A potent relaxant effect of the extract of a plant containing carvacrol (Thymus vulgaris) (Boskabady et al., 2006 ▶) and carvacrol itself (Boskabady and Jandaghi., 2003 ▶) on tracheal chains, stimulatory effect of Z. multiflora (another plant containing carvacrol) and carvacrol on ß2-adrnoceptors (Boskabady et al., 2011a ▶) and their inhibitory effect on histamine (H1) receptors (Boskabady et al., 2012a ▶) were previously shown.
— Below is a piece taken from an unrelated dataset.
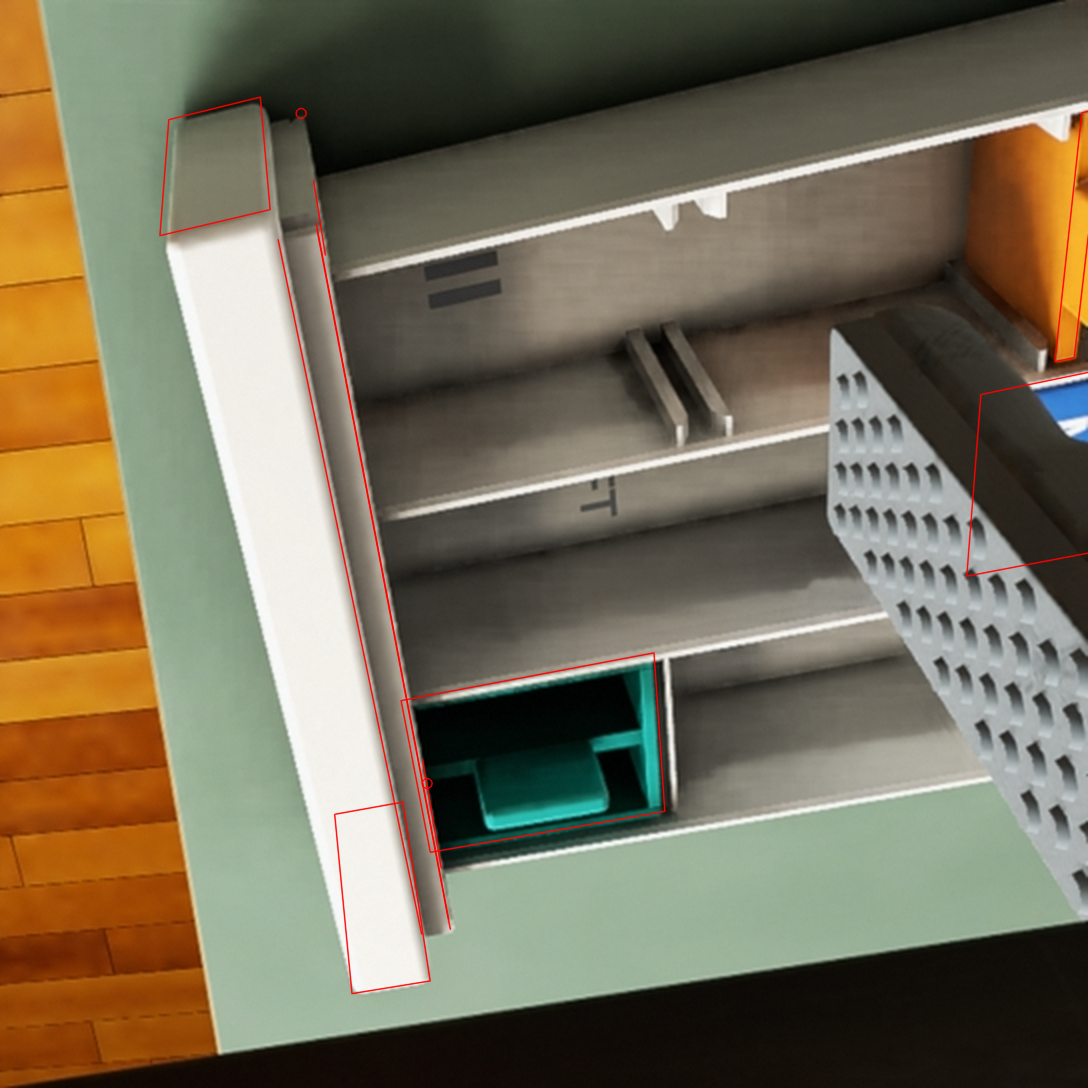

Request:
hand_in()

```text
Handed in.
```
The inhibitory effect of carvacrol (Boskabady et al., 2011b) and the extract of Z. multiflora (Boskabady et al., 2012b ▶; Jafari et al., 2011 ▶) on muscarinic receptors of tracheal smooth muscle were also demonstrated. The present study also showed preventive effect on inflammatory markers in sensitized animals. Therefore, the results of the present study as well as previous studies suggest that carvacrol may have therapeutic effect on asthma by both bronchodilation as a relieving drug and anti–inflammatory effect as a preventive drug. The effects of other natural products on lung inflammation and tracheal responsiveness were shown using similar methods which support the findings of the present study (Boskabady and Ziaei, 2003 ▶; Vosooghi et al., 2013 ▶). However, more studies on the effect of carvacrol on asthmatic patients are needed to confirm this suggestion.

In conclusion, reduction effect of carvacrol on serum levels of TP, PLA2 and histamine in sensitized guinea pigs we indicated. The effect of carvacrol was more specific compared to dexamethasone because dexamethasone treatment only affected PLA2 level in sensitized animals. Therefore, the results suggest that the effect of carvacrol is greater than dexamethasone on inflammatory markers in sensitized guinea pigs at used concentrations.